The fact the index is standalone is crucial here. It really means that to serve API queries for that release, all that we need is the packaged index! In other words, on a blank server, all we need is to have the index around, and we're up!

Backing up indexes

To take full advantage of the standalone property of a release API, anytime a Lucene index is produced, we package it and back it up on a redundant distributed storage server. We have our servers look for indexes in that storage, download them and start serving them: as simply as it sounds. This simply means infinite and elastic scalability. A server only needs to have an operating system running, Java Virtual Machine installed, and our app. Whenever a user hits that blank machine querying on a release, it will download the release's packaged index and start serving it.

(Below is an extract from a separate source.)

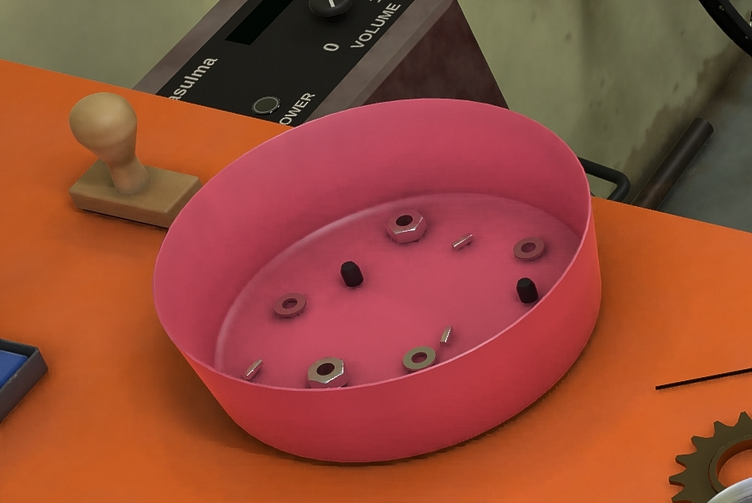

This also means that we've detached our API from our content management constraints, API performance won't be affected by any database technology load and performance. The result is such that, even if for any reason we had to bring down for maintainance, the API will still be up. This also allows us to guarantee a high availability - because we're being extremely reactive in disaster situations (like a datacenter going down), deploying the API is a piece of cake!

Building a release index

A question might arise from this architecture explanation: how expensive is it to build the Lucene index each time a modification is pushed to a release? It is reasonable to ask how so much indexing and packaging work couldn't affect your editing and publishing workflow in - especially when a large number of documents and changes is involved.

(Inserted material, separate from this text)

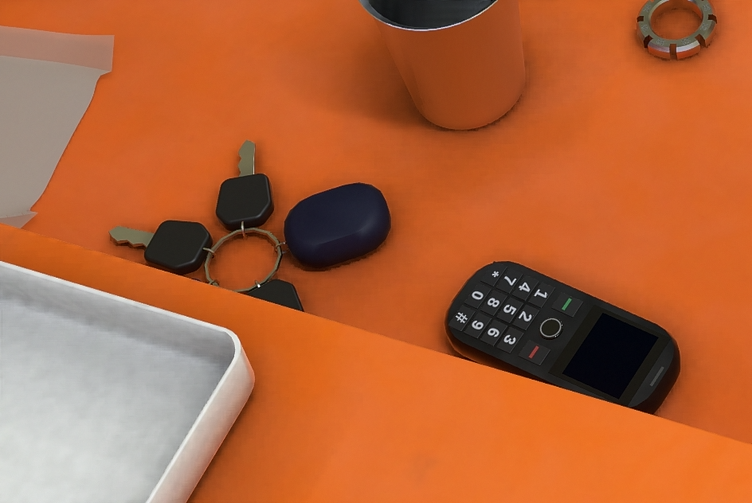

The answer is quite simple: a release always builds on top of another, earlier release. Actually, a release only mentions documents that have been changed since the preceding release. Taking this into account, we do not build indexes from scratch, but rather build on top of the existing release, modifying only indexes of documents that have been changed.

And more

In a future article we will see how can we use this kind of architecture to optimize our caching without giving up instataneous delivery of changes. Caching allows your app or website to save unnecessary requests by reusing answers to previously used queries.

Stay tuned!

Article written by

Sadek Drobi

Sadek is the CEO of and co-created the Play Framework. He also helped LinkedIn and Twitter to scale their architectures. He's an avid badminton player and Juventus fan.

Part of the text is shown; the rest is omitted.